General Dynamics Ordnance and Tactical Systems (GD-OTS) first unveiled its RM277 small arms line at the Association of the U.S. Army's main annual convention in Washington, D.C., which opened on Oct. 14, 2019, and wrapped up today. The Firearms Blog was first to report the guns' designation, as well as other details about the particular features of the infantry rifle and automatic rifle variants that have emerged so far. However, GD-OTS has been relatively tight-lipped about the weapons, which are competing in the Army's Next Generation Squad Weapons (NGSW) program, which aims to replace the service's 5.56mm M4 carbines and M249 Squad Automatic Weapons (SAW). The company told The Firearms Blog that its policy is not to issue formal press releases regarding systems taking part in "an active, open competition."

As noted, the basic design of both RM277 variants is a bullpup with the action, along with the magazine, situated all the way to the rear. They both also feature a large top-mounted rail for optics, night and thermal vision systems, and other accessories. There are back up sights offset to the side and there appear to be attachment points for additional rails on the sides and underneath the forend handguard.

The automatic rifle variant, which has a folding bipod, has a slightly longer barrel than the rifle version, but we don't yet know the exact dimensions of either model. The barrel on the automatic rifle version, intended for more sustained fire, is clearly fluted to reduce weight and help it cool faster. It is possible the one in the basic rifle design is, as well, and it is just not visible.

GD-OTS via The Firearms Blog

GD-OTS' RM277 automatic rifle variant, at top, and infantry rifle version, at bottom.

Both guns fire a 6.8mm round, with a polymer case rather than a brass one to keep weight down, that ammunition maker True Velocity developed to go along with the guns. All of the NGSW entrants will have to be chambered in this caliber. 6.8mm is roughly .277 caliber, which is the origin of the "277" in the RM277 designation.

The U.S. military has been exploring polymer cases for years as a way to reduce how much weight individuals troops have to carry and it has begun to buy such ammunition, and rounds that use hybrid polymer-metal cases, already. These developments are extremely innovative and notable in their own right.

True Velocity

True Velocity's 6.8mm cartridge design.

The Army has also required that the NGSW submissions come along with a suppressor. GD-OTS has chosen an unusual-looking design from Delta P Design that is shorter and wider than many traditional suppressors to go along with the RM277.

Most interestingly, both guns use a novel "gas and recoil-operated, impulse averaged, air-cooled" operating mechanism, according to The Firearms Blog. It's not entirely clear how the guns function, but the description suggests that they use a combination of physical energy from firing a round, as well as propellant gas siphoned off as the bullet travels down the barrel, to cycle the action. By comparison, the U.S. Army's standard M4 carbine uses propellant gas alone. 
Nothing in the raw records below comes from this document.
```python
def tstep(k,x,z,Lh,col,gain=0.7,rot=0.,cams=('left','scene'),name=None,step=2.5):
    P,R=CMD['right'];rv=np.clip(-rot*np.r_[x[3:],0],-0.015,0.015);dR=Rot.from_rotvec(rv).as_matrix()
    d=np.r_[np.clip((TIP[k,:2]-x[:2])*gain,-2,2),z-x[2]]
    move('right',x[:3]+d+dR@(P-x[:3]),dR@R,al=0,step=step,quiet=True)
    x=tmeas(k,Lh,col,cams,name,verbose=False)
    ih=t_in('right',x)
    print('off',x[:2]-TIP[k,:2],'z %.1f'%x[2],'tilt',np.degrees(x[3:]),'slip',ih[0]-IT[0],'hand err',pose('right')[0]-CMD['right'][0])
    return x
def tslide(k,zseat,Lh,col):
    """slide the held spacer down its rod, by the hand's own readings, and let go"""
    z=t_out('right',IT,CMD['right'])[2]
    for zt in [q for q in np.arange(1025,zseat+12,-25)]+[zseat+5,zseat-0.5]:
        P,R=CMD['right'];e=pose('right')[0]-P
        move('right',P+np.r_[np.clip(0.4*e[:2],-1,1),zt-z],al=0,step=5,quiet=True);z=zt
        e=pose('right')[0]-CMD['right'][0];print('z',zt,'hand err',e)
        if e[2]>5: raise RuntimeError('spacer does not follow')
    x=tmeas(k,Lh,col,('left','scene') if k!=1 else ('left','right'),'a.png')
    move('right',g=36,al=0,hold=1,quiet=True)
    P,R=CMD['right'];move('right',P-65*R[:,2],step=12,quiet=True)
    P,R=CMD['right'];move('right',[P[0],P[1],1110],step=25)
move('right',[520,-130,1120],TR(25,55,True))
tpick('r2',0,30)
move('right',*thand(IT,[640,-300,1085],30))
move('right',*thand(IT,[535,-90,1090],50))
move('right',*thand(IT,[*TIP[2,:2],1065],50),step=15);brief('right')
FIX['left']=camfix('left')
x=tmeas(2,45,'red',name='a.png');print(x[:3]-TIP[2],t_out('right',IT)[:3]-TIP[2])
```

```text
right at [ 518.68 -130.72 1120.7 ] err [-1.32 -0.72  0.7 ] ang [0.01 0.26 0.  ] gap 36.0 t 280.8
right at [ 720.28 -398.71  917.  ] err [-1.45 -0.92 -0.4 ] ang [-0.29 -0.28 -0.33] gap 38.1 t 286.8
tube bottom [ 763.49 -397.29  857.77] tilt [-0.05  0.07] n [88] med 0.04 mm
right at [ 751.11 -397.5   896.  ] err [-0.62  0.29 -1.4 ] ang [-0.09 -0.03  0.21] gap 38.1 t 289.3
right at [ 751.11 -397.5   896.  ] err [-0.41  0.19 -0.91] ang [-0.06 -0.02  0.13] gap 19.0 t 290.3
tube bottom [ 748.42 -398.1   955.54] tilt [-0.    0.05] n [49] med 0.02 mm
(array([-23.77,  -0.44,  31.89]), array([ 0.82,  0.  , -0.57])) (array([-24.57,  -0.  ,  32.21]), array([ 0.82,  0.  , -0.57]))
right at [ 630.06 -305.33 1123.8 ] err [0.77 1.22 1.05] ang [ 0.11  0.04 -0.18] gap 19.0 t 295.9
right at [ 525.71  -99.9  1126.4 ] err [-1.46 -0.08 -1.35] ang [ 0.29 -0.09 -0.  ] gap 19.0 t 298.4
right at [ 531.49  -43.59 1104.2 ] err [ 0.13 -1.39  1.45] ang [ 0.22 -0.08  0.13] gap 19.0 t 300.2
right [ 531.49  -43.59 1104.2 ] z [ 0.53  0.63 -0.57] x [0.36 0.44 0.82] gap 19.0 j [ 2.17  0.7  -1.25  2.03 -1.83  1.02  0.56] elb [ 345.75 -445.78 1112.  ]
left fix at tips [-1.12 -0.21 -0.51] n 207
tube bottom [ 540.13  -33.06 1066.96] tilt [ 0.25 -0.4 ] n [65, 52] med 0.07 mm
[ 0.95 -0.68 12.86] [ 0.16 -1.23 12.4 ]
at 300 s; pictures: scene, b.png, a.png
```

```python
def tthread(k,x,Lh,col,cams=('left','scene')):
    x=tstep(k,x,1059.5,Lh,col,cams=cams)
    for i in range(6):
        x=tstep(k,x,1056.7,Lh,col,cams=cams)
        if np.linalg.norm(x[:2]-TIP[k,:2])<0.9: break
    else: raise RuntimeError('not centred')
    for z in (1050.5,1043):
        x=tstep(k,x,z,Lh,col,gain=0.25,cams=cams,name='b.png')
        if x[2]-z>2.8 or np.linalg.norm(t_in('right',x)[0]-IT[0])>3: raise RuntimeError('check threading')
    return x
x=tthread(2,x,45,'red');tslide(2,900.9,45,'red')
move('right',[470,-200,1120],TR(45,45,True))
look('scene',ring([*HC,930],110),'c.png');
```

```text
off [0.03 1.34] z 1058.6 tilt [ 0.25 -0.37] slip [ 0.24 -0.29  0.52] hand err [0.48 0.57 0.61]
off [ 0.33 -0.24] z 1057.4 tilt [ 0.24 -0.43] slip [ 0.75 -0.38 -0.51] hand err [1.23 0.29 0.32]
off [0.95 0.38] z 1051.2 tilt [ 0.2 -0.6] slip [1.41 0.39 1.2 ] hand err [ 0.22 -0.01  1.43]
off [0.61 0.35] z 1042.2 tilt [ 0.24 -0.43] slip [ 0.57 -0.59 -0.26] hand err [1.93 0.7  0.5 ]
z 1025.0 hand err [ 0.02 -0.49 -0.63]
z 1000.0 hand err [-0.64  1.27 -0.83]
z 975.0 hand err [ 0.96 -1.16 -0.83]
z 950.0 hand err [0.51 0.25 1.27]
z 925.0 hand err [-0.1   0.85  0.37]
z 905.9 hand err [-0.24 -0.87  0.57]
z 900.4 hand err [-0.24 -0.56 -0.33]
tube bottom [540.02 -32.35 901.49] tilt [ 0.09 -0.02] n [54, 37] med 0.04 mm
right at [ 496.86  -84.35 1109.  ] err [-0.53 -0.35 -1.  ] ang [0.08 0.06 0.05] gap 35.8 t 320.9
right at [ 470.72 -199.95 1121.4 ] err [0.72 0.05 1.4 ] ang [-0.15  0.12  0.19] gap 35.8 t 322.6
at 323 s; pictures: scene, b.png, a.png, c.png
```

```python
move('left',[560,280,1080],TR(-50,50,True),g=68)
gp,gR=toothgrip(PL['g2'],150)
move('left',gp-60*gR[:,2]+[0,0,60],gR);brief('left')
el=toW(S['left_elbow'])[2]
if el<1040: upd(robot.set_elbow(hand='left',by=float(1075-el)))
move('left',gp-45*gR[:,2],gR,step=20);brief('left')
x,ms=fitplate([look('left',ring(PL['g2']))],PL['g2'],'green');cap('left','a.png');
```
A promotional video below shows that the barrel on the RM277 versions moves back and forth during firing, which is indicative of so-called "long recoil" designs. Though the basic concept of a long-recoil action has been around for decades, they have become increasingly rare and pairing it together with a gas system would be very unusual.

In principle, using a combination of long-recoil and gas-operated action could help mitigate felt recoil, which would improve accuracy, even during fully automatic fire. This could also help keep weight down, by minimizing the force firing each round exerts on the weapon and, in turn, reducing the need for more robust recoil system components. Combining all of this will a bullpup configuration could also ensure maximum barrel length without needing to dramatically increase the overall length of the weapon to accommodate this operating mechanism, as well.

It will be interesting to see how the RM277s fare in the NGSW competition. Bullpups offer advantages over traditional designs, including being able to be more compact without necessarily sacrificing barrel length and the associated accuracy that a longer barrel provides. At the same time, the mechanical linkages necessary to connect the trigger in front to the main action behind do not lend themselves to precision fire.

In addition, though armorers can configure many designs, including the RM277, to eject cartridge cases from the left or right, to suit left- or right-handed operators, this cannot be done in the field, which can make offhand shooting in complex, constrained environments more difficult than it might already be. Critics have often cited potential difficulties in reloading, especially while lying prone or in otherwise awkward positions. 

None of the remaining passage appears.